Tonke Dragt (1930-2024) proved that children’s and youth books can also be literature

Tonke Dragt (1930-2024) proved that children’s and youth books can also be literature

The last of the three great post-war children’s authors has died. Publisher Leopold announced on Saturday morning that Tonke Dragt, Antonia Johanna Dragt in full, has died at the age of 93. Together with Annie MG Schmidt and Paul Biegel, she proved that children’s books were no less than literature for adults.

Dragt published her most important youth novels, De brief voor de koning (1962), De Zevensprong (1966) and Torenhoog en veleen breed (1969), in the 1960s, but they are read by new generations of children and reread by their parents. And that will continue to be the case for some time.

Youth in Indonesia

Dragt was born in Java in 1930 as the eldest of three daughters of insurance expert Dries Dragt and his wife Ada. The greatest drama in her life was the Japanese occupation and the teenage years behind the kawat, the bamboo fence with barbed wire of camp Tjideng, a sealed-off district of Batavia. She preferred not to talk regarding it.

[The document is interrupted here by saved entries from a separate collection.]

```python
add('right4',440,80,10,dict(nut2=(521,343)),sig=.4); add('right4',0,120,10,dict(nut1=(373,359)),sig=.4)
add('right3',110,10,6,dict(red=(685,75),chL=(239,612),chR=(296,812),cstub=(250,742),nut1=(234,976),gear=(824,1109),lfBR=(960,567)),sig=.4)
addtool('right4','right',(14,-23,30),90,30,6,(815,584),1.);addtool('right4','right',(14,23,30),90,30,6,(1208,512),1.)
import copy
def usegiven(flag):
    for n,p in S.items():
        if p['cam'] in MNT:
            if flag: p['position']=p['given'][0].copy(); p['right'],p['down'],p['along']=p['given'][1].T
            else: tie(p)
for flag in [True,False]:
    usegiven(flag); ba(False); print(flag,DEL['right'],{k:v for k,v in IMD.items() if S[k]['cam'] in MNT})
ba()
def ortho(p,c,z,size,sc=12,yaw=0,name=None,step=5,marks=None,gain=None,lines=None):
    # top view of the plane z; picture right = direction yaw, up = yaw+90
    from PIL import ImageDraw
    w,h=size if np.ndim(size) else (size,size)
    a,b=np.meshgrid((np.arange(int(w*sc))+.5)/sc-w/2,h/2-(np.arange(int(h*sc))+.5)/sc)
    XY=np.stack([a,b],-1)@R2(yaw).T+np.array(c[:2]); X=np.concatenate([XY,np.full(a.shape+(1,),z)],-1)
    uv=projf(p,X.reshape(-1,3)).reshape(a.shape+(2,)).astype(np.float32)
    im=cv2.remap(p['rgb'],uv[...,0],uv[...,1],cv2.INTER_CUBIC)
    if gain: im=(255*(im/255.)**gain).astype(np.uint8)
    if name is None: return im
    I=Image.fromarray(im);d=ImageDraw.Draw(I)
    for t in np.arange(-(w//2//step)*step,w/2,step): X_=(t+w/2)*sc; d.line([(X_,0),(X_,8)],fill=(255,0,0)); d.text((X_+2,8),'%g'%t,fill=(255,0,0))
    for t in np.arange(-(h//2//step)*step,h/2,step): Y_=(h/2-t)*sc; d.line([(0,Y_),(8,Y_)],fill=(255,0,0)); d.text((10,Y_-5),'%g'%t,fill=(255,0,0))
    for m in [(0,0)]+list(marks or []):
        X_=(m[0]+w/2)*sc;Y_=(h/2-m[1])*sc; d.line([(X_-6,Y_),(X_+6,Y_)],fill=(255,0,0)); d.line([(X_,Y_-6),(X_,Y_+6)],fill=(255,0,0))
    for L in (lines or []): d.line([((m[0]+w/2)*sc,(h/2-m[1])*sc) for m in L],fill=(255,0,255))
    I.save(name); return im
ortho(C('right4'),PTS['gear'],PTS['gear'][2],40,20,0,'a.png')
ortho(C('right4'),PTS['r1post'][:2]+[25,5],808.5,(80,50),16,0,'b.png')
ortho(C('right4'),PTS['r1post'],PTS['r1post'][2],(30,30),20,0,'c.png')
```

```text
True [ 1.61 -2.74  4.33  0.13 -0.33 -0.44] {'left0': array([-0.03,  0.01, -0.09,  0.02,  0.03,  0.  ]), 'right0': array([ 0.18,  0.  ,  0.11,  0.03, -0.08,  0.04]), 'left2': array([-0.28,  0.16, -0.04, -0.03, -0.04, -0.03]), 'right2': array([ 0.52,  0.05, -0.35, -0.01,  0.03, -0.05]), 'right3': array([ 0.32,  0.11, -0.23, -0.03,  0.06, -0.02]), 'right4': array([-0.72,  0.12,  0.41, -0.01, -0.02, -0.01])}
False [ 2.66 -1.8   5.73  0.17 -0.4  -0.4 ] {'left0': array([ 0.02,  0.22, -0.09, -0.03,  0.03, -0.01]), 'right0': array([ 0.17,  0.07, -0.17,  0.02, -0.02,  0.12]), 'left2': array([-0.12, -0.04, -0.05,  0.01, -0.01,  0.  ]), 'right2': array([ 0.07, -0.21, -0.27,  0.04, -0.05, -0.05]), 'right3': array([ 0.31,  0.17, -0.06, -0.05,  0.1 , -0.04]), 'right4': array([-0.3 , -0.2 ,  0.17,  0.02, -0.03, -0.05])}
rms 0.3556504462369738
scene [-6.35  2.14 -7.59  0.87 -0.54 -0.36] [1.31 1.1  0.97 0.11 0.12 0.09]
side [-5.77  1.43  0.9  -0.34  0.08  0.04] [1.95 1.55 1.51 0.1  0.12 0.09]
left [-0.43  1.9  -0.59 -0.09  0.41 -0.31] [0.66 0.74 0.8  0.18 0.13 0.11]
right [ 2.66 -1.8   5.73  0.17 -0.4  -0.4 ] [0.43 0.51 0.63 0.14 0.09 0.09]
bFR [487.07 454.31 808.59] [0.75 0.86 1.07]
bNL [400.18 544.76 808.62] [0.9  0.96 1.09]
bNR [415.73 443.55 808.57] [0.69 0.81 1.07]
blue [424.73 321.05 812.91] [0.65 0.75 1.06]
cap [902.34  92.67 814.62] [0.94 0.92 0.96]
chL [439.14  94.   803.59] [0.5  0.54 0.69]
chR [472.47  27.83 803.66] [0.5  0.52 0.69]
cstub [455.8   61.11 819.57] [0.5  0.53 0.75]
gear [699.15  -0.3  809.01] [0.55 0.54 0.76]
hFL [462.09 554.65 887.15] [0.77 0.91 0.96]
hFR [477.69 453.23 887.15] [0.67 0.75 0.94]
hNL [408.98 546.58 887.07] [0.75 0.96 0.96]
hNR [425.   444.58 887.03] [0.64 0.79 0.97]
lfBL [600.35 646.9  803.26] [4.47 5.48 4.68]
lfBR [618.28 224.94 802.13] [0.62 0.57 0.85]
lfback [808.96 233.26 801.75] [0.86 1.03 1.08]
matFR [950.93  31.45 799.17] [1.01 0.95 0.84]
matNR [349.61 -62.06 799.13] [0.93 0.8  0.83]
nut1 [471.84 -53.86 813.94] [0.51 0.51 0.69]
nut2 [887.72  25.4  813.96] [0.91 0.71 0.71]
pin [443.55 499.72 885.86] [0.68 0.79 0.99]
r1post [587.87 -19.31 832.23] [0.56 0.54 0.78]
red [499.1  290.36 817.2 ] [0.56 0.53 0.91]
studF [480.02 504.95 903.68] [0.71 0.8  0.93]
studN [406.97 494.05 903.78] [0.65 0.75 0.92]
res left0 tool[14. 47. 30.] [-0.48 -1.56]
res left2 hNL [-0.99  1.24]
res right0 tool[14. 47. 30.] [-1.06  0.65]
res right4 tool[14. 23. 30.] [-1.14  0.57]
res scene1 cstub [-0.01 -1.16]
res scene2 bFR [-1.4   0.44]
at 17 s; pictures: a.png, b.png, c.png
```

But perhaps she found the camp less terrible in retrospect than having to go to the cold, unimaginative Netherlands and never being allowed to return. What she certainly found more important were experiences that would remain dear to her for the rest of her life: the secret physics lessons she received under the starry sky and the stories she made up with her best friend. Dragt thought: she survived the camp because she had imagination, not the other way around. When The Letter for the King was published in Japanese in 2004, she found it ‘a satisfaction’, but nothing more.

Yet following a while she always got a light in her eyes when the conversation turned to Indonesia once more. Then she would tell of long walks through the jungle, mountain climbs to fairytale lakes. She would cower, make claws of her hands and whisper regarding Si Matjan the tiger, whose name you were not allowed to say out loud. Otherwise he would come and get you!

In her batik robes, with her usually tangled, medium-length hair with straight-cut bangs, she remained somewhere between a medieval page and an Indonesian witch – myth-making that she fanatically opposed, because she hated psychologizing, but which she lovingly maintained.

Writing in The Hague

In The Hague she attended the art academy. There was plenty of work, thanks to the post-war baby boom. In the late fifties she was able to start work immediately in a temporary building of the Rijswijkse Scholengemeenschap. It is a major achievement that in addition – she continued teaching until the eighties – she also became one of the greatest fairy tale writers in the Netherlands. Perhaps even the greatest. That meant: working at night, in bed.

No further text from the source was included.